Domestic Violence Leave

  1. I accept the submissions of VAHPA that the 2017 Victorian Agreement provides for:

·     Flexible working arrangements and other supporting measures, such as changes to work location where possible; 

·     Access to the Employee Assistance Program; 

·     Treating matters of family or domestic violence confidentially and only disclosing information if required by law or to maintain the safety of the employee. 
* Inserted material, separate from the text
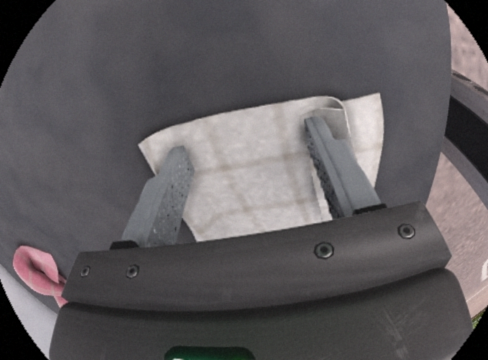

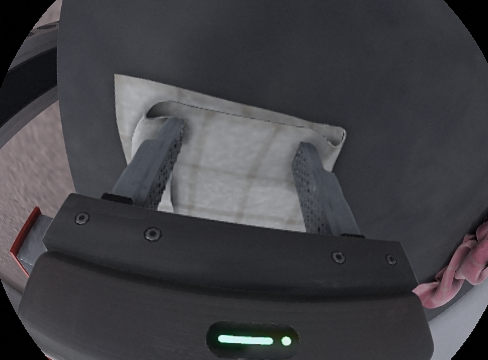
However, these matters are now covered by policy which may be altered during the life of the Agreement. These changes do not appear to have been explained to employees by Lifeblood.

TOIL

  1. I accept the submissions of Lifeblood that there is nothing in clauses 15.7 to 15.13 of the Agreement that precludes employees from electing to be paid a portion of overtime worked as overtime and a portion as TOIL (for example four hours of overtime could be worked and two hours paid as overtime and two hours accrued to TOIL). Although the wording in clause 16.8 of the 2017 Victorian Agreement may have changed, the effect of the entitlement has not.

Shiftwork

  1. I do not accept VAHPA’s contention that Lifeblood did not explain to employees that the Change of Shift allowance provisions would only apply to existing employees. The workbook states in relation to shift allowance ‘grandfathered for Vic Gen and Vic Sci (as per current entitlement)’. The use of the term ‘grandfathered’ is commonly used in reference to terms and conditions of employment to refer to preservation of conditions for existing groups of employees. Although written in a shorthand way, I believe the note is sufficiently clear to communicate that the Change of Shift allowance would only apply to existing employees in Victoria.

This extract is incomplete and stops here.